La pénurie d’aliments frais provoquait de graves maladies, notamment le si redouté scorbut. 
Le propre Urdaneta écrivait dans son journal de bord : 
« ...Tous ces gens sont morts parce que leurs gencives ont tellement gonflé qu’ils ne pouvaient plus rien manger, et en plus de douleurs à la poitrine ; j’ai vu extraire des gencives d’un homme une quantité de chair aussi épaisse qu’un doigt de la main et le lendemain, ces gencives étaient à nouveau tuméfiées, comme si on n’avait rien fait... ». 
 

Obtenir des aliments frais n’était pas sans danger non plus ; il semble que durant la deuxième expédition, Loaysa, Elkano et le reste des officiers moururent en quelques jours seulement des suites, probablement, du scorbut.

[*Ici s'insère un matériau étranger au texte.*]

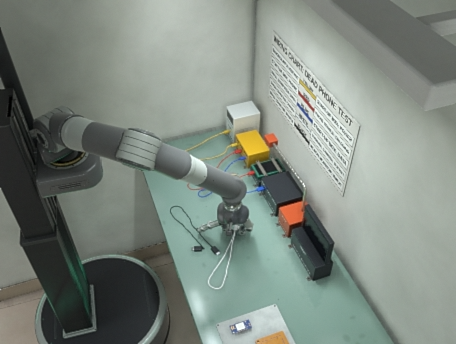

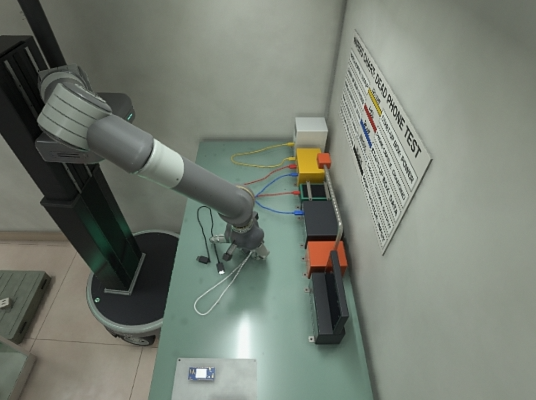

La présence à bord de chirurgiens, de barbiers et d’un prêtre était habituelle sur les navires, afin de satisfaire aux besoins du « corps et de l’esprit » des marins. Mais la médecine était très peu développée et ne pouvait pas grand-chose face aux maladies et aux accidents graves. L’une des missions hebdomadaires des barbiers consistait à couper les cheveux et la barbe de tous les membres de l’équipage. Quant à l’esprit, la religion occupait dans l’Europe du XVIe siècle une place énorme. Les marins se considéraient chrétiens et sachant que la possibilité de mourir était constante, ils attachaient une grande importance à la volonté divine et au salut de leurs âmes, c’est pourquoi la présence du prêtre sur les navires était indispensable, pour qu’ils puissent confesser leurs péchés. Face à toute difficulté, ils s’en remettaient à Dieu et lorsqu’ils parvenaient à s’en sortir, ils avaient la conviction que cela était dû à son intervention.